Wednesday 27 April 2016

An insider's view of mergers

Last night's LEANZ seminar, 'An Insider's Reflections on Merger Clearances', was a cracker. David Blacktop, the Commerce Commission's Principal Counsel, Competition, has seen merger proposals from both sides of the fence (he was at Bell Gully previously), and there's not a lot he doesn't know about the principles and the process.

First, David gave us some data. Currently the overall 'decline' rate from the Commission is about 10%, though if an applicant gets to the knotty 'letter of unresolved issues' stage (and 11 out of 54 applications ended up in that particular 'this is a really hard one' basket), the odds of a decline are about 50:50 (6 cleared, 5 declined), which is what you'd expect. Whether this is too low, too high, or just right is anyone's guess, but as there have been some people arguing that merger clearances (at least in the US) may have got too lax (as I discussed here and here) I asked him what you need to do, as a merger regulator, to guard against inbuilt biasses. His sensible answer was, ensure there's a robust mix of viewpoints represented around the decision table.
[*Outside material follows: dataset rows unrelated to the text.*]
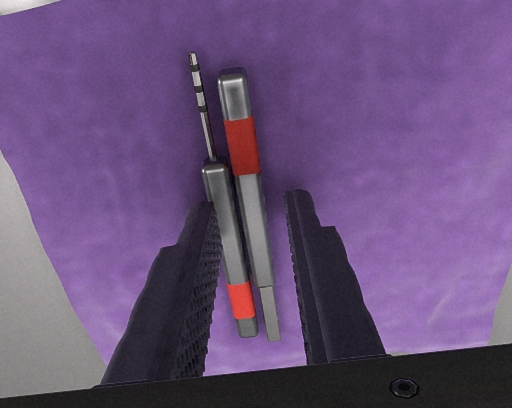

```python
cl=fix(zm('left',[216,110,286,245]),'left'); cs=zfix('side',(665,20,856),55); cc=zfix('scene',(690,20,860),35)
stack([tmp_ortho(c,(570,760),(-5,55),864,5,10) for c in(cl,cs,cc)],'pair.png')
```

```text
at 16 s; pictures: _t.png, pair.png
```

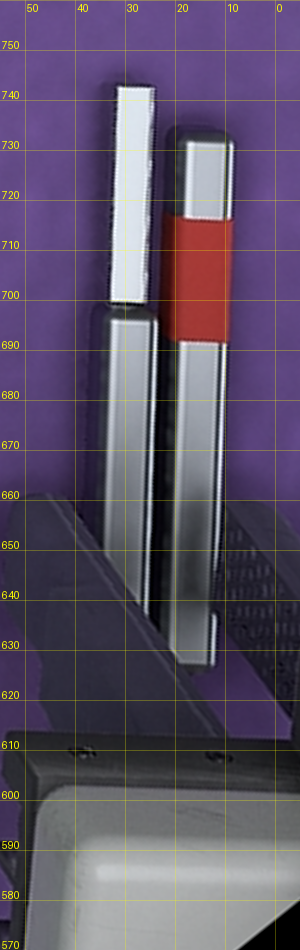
David also gave us some good data on timeliness. The time to process a decision has been rising - David joked that it coincided with his arrival, and I joked that it timed with my departure - but as David said, the simple 'average' across all applications of somewhere in the low 60s in working days (12 or 13 calendar weeks) doesn't really give you the proper flavour. Relatively straightforward ones get done in 43 working days (8-9 calendar weeks). 'Letter of issues' ones have the letter issued on working day 38, and get put to bed in a total of 71 working days (about 14 calendar weeks). The knottiest 'Letter of unresolved issues' ones have their letter issued on day 72, and take 107 days to a clearance and 108 days to a decline (with the extra day to get the reasons for the decline written up right), or some 21-22 calendar weeks.

There may be some internal resourcing issues - the regulation side of the Commission has been taking up a fair chunk of availability - but the most likely explanation (in my view) is that the longer time to a decision is largely the result of recent ones being both more complex and more borderline in their competition effects. The biggie currently inhouse - Z Energy/Chevron - rings both bells, and (assuming it comes out tomorrow as indicated a while back) it will have taken ten months from start to finish.

David also highlighted a somewhat unusual feature of some recent merger declines. Two of them were very similar - specialised businesses built up in provincial towns, with the owner looking to retire and sell the business in a trade sale. Trouble is, in many of these situations, the only trade buyer is highly likely to have a local monopoly. And the legal costs of getting to a decline will be disproportionate to the value of the business and the size of the local market.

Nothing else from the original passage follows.